En Cristo no hay dos personas, sino una sola, la persona de Jesu-Cristo. Si hubieran dos entonces tendríamos a un ser con doble personalidad, una especie de trastorno crónico de personalidad, un ser dividido y confuso.
En Cristo hay dos naturalezas unidas para siempre, la humana y la divina, en una sola persona.
Y esto de ser una sola persona y no dos ni tres, es algo humanamente importante, no solo un asunto filosófico o teológico, sino existencial si se le aplica al hombre, al ser humano en general.
Ser una sola persona es una realidad, nadie en esta tierra es doble o triple, excepto como ya dijimos
por la vía del trastorno, en que el individuo funciona como si fueran dos, tres y hasta cuatro.
Pero, mirando hacia Cristo, el cual tuvo una sola persona y una sola personalidad humana-divina bien compactada, madura y perfecta, con sus límites establecidos para su momento, nos damos cuenta de la necesidad de imitarlo y hasta de educar nuestros hijos en esa dirección, sin confusión de roles, ni de afectos, ni de doctrina, sin mezclas contradictorias de valores, con límites puestos y auto-impuestos, sin dobles lealtades, ni caprichos, ni actuando para ser aceptados, ni creyéndose superiores o inferiores a los demás, buscando la adaptación realista y el ejercicio sano de la inteligencia, la voluntad, la capacidad de amar y de ser productivos en las cosas que emprendan.
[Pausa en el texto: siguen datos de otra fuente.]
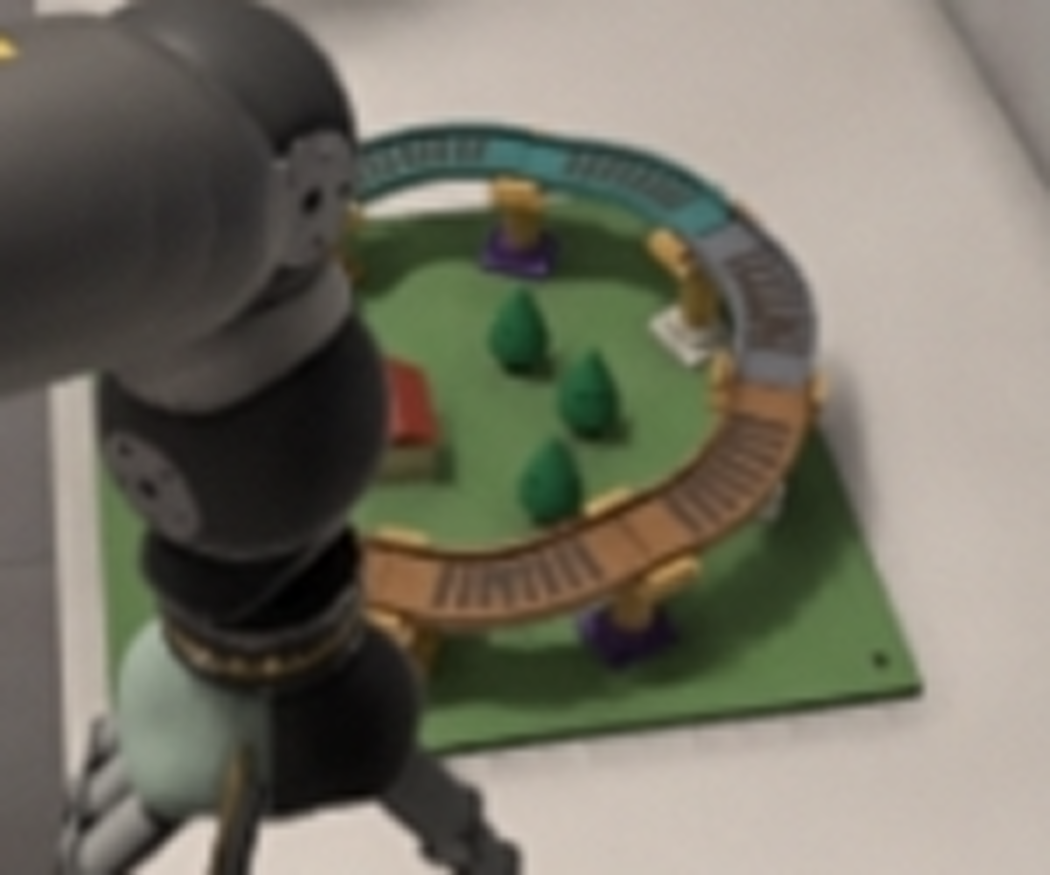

Y además, el derecho a soñar, a la utopía, a la creatividad y a recrear el futuro de la esperanza del Reino.
Así fue Jesús. Una sola persona, aunque incluyera en su ser íntimo la condición humana, al hijo del hombre y la divina, al hijo de Dios.
Humanos e hijos de Dios, son dos elementos que debemos apreciar en nuestra espiritualidad de cristianos nacidos de nuevo y aceptar que somos una sola persona, aunque lamentablemente con distorsiones adámicas que nos tienta a querer ser dioses y no lo que somos, seres humanos imperfectos, hijos de Dios por medio de Cristo el puente posible para esa dimensión íntegra, ser uno sólo y no dos.